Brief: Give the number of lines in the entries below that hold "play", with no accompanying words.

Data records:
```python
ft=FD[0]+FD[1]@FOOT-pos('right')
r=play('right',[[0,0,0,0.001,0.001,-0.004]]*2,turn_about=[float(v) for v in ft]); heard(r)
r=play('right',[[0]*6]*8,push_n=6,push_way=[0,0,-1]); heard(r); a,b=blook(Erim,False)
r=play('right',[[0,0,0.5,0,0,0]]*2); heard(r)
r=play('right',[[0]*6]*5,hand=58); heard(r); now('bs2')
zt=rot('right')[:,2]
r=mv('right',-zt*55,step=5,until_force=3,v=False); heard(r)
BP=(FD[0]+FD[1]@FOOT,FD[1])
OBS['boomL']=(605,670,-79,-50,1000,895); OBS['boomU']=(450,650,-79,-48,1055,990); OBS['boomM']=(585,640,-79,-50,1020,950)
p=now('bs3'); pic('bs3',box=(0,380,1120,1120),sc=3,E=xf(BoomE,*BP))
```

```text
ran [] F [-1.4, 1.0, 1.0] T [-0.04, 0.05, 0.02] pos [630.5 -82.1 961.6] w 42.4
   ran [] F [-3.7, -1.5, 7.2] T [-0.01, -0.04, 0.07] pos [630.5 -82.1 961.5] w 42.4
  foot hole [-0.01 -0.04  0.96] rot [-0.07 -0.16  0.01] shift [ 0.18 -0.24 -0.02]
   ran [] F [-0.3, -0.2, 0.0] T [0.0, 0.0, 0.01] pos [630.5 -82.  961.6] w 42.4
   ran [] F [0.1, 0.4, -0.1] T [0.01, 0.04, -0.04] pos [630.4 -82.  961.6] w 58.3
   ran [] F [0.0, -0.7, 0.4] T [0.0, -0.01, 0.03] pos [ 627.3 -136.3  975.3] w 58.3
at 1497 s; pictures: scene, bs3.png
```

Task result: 4